LM Papillary tumor cells around vascular myxoid matrix
Subtypes subtype of ependymoma
LM DDx chordoma, myxoid chondrosarcoma, paraganglioma, papillary adenocarcinoma
Stains Alcian blue +ve
IHC GFAP +ve
Site usually lumbar spinal cord

Prognosis good (WHO Grade I)

Mxyopapillary Ependymoma, is a low-grade Ependymoma.
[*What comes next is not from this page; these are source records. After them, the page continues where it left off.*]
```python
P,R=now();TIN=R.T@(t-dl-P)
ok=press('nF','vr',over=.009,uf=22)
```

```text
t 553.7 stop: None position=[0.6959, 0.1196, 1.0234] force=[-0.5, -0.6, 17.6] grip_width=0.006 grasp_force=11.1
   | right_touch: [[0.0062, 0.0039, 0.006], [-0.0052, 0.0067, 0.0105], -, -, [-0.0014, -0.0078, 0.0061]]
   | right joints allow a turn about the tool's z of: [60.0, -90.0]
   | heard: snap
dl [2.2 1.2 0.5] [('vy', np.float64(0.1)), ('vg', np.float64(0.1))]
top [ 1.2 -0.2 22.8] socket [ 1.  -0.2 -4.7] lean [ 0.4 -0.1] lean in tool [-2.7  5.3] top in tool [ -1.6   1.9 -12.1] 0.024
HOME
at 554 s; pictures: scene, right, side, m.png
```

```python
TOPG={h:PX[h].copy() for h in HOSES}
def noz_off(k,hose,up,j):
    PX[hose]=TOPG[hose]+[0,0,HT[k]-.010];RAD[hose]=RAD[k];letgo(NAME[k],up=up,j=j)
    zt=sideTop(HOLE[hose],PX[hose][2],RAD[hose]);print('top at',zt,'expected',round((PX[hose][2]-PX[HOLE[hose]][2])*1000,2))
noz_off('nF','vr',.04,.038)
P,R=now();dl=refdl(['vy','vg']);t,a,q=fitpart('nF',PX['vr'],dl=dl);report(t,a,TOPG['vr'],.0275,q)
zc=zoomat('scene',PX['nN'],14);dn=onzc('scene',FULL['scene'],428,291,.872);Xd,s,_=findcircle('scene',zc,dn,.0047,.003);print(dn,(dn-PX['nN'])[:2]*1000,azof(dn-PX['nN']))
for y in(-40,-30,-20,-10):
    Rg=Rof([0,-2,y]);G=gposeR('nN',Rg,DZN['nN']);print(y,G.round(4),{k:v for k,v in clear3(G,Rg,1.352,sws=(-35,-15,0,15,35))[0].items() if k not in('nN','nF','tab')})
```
It is nearly always associated with cauda equina and filum terminale.

General

  • Low-grade ependymoma - WHO Grade I by definition.
  • Classically in the spinal cord of adults.
  • Approx 9-13% of all ependymal tumors.[1]
  • Associated with back pain.
  • Enhancing mass

Gross

  • Soft.
  • Gray.
  • Discrete masses.
  • Often encapsulated.
  • Subtotal resected tumors may spread throughout the neuraxis.

Microscopic

Features:

  • Papillary appearance.
  • Perivascular pseudorosettes:
    • Cuboidal to elongated tumor cells.
    • Radially arranged around vascular cores.
  • Myxoid material surround blood vessels.
  • Microcysts.
  • Low mitotic activity.

Note: Cases with extensive sclerosis may mimic degenerative changes. [2]

DDx:

Images

IHC

  • GFAP+ve.
  • S-100+ve.
  • MIB-1 <1%.

Molecular

  • Poorly characterized.
  • No consistent abberations.

See also

References

  1. Schiffer, D.; Chiò, A.; Giordana, MT.; Migheli, A.; Palma, L.; Pollo, B.; Soffietti, R.; Tribolo, A. (Aug 1991). "Histologic prognostic factors in ependymoma.". Childs Nerv Syst 7 (4): 177-82. PMID 1933913.
  2. Schittenhelm, J.; Becker, R.; Capper, D.; Meyermann, R.; Iglesias-Rozas, JR.; Kaminsky, J.; Mittelbronn, M.. "The clinico-surgico-pathological spectrum of myxopapillary ependymomas--report of four unusal cases and review of the literature.". Clin Neuropathol 27 (1): 21-8. PMID 18257471.